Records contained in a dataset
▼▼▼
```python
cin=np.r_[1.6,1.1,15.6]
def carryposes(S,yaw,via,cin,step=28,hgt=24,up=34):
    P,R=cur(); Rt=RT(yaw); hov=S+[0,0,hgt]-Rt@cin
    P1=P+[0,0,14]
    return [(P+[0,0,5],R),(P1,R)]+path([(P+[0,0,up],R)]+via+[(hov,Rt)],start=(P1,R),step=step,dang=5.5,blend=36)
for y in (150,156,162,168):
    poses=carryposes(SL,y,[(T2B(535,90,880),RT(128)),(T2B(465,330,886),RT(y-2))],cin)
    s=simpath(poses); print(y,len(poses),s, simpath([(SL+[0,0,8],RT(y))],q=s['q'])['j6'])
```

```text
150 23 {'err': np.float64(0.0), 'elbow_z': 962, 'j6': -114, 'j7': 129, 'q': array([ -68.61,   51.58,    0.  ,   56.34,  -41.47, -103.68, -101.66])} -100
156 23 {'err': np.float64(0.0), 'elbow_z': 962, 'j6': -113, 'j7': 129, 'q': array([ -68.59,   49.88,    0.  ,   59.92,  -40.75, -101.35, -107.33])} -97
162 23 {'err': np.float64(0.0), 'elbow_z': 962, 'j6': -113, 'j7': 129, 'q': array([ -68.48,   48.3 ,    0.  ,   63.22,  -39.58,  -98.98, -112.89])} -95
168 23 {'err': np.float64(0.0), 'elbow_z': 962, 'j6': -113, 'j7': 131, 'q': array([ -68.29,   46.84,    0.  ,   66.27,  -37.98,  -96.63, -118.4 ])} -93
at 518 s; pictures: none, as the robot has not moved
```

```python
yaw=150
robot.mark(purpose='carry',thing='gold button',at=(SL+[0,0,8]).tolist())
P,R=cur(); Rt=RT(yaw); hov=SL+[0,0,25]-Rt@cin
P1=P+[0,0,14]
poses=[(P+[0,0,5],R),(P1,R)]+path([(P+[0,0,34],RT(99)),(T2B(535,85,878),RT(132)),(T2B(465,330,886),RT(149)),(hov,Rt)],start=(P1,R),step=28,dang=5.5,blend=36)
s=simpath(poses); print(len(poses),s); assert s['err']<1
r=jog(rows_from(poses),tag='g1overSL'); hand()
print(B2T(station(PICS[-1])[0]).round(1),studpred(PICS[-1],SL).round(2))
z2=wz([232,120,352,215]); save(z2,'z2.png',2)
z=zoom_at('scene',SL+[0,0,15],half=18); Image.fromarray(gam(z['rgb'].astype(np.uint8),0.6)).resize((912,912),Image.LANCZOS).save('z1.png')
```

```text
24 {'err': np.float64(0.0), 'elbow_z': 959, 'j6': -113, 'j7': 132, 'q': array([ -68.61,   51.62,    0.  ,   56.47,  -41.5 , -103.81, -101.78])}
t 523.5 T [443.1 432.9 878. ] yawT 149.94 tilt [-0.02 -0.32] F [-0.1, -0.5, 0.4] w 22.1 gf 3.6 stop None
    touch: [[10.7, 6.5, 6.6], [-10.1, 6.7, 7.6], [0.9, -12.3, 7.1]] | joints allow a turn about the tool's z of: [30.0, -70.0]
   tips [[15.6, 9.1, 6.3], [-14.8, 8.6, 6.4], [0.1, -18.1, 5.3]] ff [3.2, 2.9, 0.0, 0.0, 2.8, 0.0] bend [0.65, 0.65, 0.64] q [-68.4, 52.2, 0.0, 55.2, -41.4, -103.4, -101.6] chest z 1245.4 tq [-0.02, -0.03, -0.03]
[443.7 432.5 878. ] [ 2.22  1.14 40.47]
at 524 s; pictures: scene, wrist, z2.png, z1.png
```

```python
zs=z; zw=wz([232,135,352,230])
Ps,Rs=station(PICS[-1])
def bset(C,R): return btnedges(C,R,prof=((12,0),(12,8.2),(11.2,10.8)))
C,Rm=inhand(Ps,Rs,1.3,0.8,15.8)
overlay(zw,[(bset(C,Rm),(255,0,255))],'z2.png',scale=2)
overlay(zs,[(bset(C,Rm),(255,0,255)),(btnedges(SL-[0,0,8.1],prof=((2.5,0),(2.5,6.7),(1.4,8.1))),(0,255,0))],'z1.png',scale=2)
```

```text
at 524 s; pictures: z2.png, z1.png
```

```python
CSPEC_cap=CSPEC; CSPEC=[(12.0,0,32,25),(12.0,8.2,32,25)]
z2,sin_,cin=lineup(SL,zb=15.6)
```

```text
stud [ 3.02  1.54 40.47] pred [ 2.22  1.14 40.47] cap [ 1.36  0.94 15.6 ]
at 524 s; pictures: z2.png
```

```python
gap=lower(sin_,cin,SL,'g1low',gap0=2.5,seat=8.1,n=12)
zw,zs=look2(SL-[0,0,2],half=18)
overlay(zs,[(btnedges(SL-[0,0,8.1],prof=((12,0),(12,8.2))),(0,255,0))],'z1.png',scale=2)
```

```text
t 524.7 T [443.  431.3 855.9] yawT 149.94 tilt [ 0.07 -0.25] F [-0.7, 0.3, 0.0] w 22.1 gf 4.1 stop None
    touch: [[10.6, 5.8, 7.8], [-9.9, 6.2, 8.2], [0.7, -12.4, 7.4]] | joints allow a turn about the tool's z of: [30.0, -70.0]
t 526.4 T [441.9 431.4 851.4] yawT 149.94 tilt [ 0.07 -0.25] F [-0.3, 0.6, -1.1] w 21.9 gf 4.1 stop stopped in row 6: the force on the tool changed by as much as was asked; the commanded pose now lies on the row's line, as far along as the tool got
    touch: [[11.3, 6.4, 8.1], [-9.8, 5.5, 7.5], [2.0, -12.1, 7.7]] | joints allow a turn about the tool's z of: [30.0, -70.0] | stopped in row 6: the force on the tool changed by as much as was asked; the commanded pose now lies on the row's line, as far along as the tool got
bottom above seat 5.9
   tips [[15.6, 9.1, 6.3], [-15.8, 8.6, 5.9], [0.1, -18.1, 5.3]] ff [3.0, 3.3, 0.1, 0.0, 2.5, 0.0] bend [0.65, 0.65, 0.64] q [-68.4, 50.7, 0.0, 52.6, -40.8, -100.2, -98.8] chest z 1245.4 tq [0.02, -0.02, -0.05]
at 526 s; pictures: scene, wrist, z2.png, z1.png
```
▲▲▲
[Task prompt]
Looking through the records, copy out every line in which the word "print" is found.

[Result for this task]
    s=simpath(poses); print(y,len(poses),s, simpath([(SL+[0,0,8],RT(y))],q=s['q'])['j6'])
s=simpath(poses); print(len(poses),s); assert s['err']<1
print(B2T(station(PICS[-1])[0]).round(1),studpred(PICS[-1],SL).round(2))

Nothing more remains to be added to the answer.